After I left my home and my family and my job, Elaine and I pretty much lost touch with one another. Then a monster from out of our shared past turned up to threaten us both, and we were thrown together by circumstance. And, remarkably, we stayed together.
She had her apartment and I had my hotel room. Two or three or four nights a week we would see each other. Generally those nights would end at her apartment, and more often than not I would stay over. Occasionally we left the city together for a week or a weekend. On the days when we didn't see each other, we almost always spoke on the phone, sometimes more than once.
Although we hadn't said anything about forsaking all others, we had essentially done so. I wasn't seeing anybody else, and neither was she- with the singular exception of clients. Periodically she would trot off to a hotel room, or have someone up to her apartment. This had never bothered me in the early days of our relationship- it had probably been, truth to tell, part of the attraction- so I didn't see why it should bother me now.
If it did bother me, I could always ask her to stop. She had earned good money over the years and had saved most of it, putting the bulk of it in income-producing real estate. She could quit the life without having to change her lifestyle.
Something kept me from asking her. I suppose I was reluctant to admit to either of us that it bothered me. And I was at least as reluctant to do anything that would change any of the elements of our relationship. It wasn't broke, and I didn't want to fix it.
Things change, though. They can't do otherwise. If nothing else, they are altered by the sheer fact of their not changing.
We avoided using the L-word, although love is surely what I felt for her, and she for me. We avoided discussing the possibility of getting married, or living together, although I know I thought about it and had no doubt that she did. But we didn't talk about it. It was the thing we didn't talk about, except when we were not talking about love, or about what she did for a living.
Sooner or later, of course, we would have to think about these things, and talk about them, and even deal with them. Meanwhile we took it all one day at a time, which was how I had been taught to take all of life ever since I stopped trying to drink whiskey faster than they could distill it. As someone pointed out, you might as well take the whole business a day at a time. That, after all, is how the world hands it to you.
AT a quarter to four the same Thursday afternoon the telephone rang at the Khoury house on Colonial Road. When Kenan Khoury answered it a male voice said, "Hey, Khoury. She never came home, did she?"
"Who is this?"
"None of your fuckin' business is who it is. We got your wife, you Arab fuck. You want her back or what?"
"Where is she? Let me talk to her."
"Hey, fuck you, Khoury," the man said, and broke the connection.
Khoury stood there for a moment, shouting "hello" into a dead phone and trying to figure out what to do next. He ran outside, went to the garage, established that his Buick was there and her Camry was not. He ran the length of the driveway to the street; looked in either direction, returned to the house, and picked up the phone. He listened to the dial tone and tried to think of someone to call.
"Jesus Christ," he said out loud. He put the phone down and yelled "Francey!"

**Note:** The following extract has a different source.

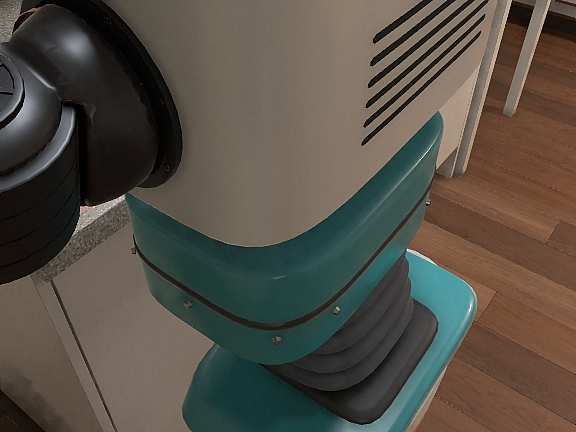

He dashed upstairs and burst into their bedroom, calling her name. Of course she wasn't there, but he couldn't help himself, he had to check every room. It was a big house and he ran in and out of every room in it, shouting her name, at once the spectator and the participant in his own panic. Finally he was back in the living room and he saw that he had left the phone off the hook. That was brilliant. If they were trying to reach him, they couldn't get through. He hung up the phone and willed it to ring, and almost immediately it did.
It was a different male voice this time, calmer, more cultured. He said, "Mr. Khoury, I've been trying to reach you and getting a busy signal. Who were you talking to?"
"Nobody. I had the phone off the hook."
"I hope you didn't call the police."
"I didn't call anybody," Khoury said. "I made a mistake, I thought I hung up the phone, but I set it down alongside it. Where's my wife? Let me talk to my wife."
"You shouldn't leave the phone off the hook. And you shouldn't call anyone."
"I didn't."
"And certainly not the police."
"What do you want?"
"I want to help you get your wife back. If you want her back, that is. Do you want her back?"
"Jesus, what are you-"
"Answer the question, Mr. Khoury."
"Yes, I want her back. Of course I want her back."
"And I want to help you. Keep the line open, Mr. Khoury. I'll be in touch."
"Hello?" he said. "Hello?"
But the line was dead.
For ten minutes he paced the floor, waiting for the phone to ring. Then an icy calm settled over him and he relaxed into it. He stopped walking the floor and sat in a chair next to the phone. When it rang he picked it up but said nothing.
"Khoury?" The first man again, the crude one.
"What do you want?"
"What do I want? What the fuck you think I want?"
He didn't respond.
"Money," the man said after a moment. "We want money."
"How much?"
"You fuckin' sand nigger, where do you get off askin' the questions? You want to tell me that?"
He waited.
"A million dollars. How's that strike you, asshole?"
"That's ridiculous," he said. "Look, I can't talk with you. Have your friend call me, maybe I can talk with him."
"Hey, you raghead fuck, what are you tryin' to-"
This time it was Khoury who broke the connection.